Пленные знали, что Того нанес визит Небогатову, который, будучи глупее Рожественского, непомерно расхваливал достижения японской науки и техники, а Того, будучи умнее Небогатова, цокал языком, деликатно возражая ему: «Да что вы говорите? Не может быть! Я не заметил превосходства своего флота перед вашим флотом…» Из американского города Портсмута, где Витте уже встретился с японским министром Комура, доходили невероятные слухи, будто Япония претендует на половину Сибири с Камчаткой и Сахалином в придачу. Не слишком-то доверяя газетам английским (и сразу отбрасывая русские), Коковцев прочитывал газеты японские.
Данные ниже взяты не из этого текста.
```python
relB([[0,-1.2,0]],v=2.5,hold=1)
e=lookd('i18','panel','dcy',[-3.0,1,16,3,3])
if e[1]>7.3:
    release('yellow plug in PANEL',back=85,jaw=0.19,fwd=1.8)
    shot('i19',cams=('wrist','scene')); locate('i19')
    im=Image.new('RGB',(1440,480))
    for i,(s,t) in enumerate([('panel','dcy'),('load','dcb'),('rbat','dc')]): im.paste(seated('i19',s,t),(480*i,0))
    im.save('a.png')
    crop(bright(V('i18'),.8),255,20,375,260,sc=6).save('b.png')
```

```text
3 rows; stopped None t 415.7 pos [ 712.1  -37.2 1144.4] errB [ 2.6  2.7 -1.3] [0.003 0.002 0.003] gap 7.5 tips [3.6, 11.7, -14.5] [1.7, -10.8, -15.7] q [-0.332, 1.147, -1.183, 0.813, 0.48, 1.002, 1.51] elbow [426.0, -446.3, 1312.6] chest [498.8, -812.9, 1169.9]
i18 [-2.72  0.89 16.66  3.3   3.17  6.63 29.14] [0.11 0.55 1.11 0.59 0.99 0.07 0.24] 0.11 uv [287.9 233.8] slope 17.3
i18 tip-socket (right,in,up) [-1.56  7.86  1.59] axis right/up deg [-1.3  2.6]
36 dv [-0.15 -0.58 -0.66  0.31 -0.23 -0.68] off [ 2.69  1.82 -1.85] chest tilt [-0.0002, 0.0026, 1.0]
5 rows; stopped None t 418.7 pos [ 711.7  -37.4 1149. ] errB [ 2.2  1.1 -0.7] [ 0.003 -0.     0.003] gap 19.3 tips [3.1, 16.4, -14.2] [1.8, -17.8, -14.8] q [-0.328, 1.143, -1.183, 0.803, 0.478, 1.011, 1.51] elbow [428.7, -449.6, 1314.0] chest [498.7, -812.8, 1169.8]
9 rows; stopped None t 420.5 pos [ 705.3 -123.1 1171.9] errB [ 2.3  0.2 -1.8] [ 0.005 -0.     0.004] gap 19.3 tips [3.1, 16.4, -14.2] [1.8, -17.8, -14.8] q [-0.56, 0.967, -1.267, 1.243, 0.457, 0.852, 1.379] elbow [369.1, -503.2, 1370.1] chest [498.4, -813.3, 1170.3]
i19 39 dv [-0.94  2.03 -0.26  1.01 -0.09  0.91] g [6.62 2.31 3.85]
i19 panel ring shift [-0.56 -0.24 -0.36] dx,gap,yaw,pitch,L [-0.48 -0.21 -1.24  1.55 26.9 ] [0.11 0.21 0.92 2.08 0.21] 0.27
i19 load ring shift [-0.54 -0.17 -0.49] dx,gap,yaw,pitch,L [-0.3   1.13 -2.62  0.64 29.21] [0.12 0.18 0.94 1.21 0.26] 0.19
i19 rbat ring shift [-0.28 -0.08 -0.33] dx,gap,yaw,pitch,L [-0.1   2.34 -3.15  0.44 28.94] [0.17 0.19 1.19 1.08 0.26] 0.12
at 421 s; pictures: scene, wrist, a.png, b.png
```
Их издатели представляли дело так, будто Россия, полностью разгромленная, давно валяется в ногах священного микадо, слезно взывая к нему о милосердии… Но однажды Коковцев выудил из прессы сообщение, что в России молодыми офицерами создана «Лига обновления флота».

— Господа, — сказал он, — это любопытная новость. Мы сидим тут, а в России народ собирает пятаки на новые корабли.

Его спросили, а кто в этой «Лиге» верховодит?

— В числе основателей — лейтенант Колчак.

— Это какой же Колчак? Не тот ли, что в Порт— Артуре командовал «Сердитым», а потом вернулся домой через Америку?..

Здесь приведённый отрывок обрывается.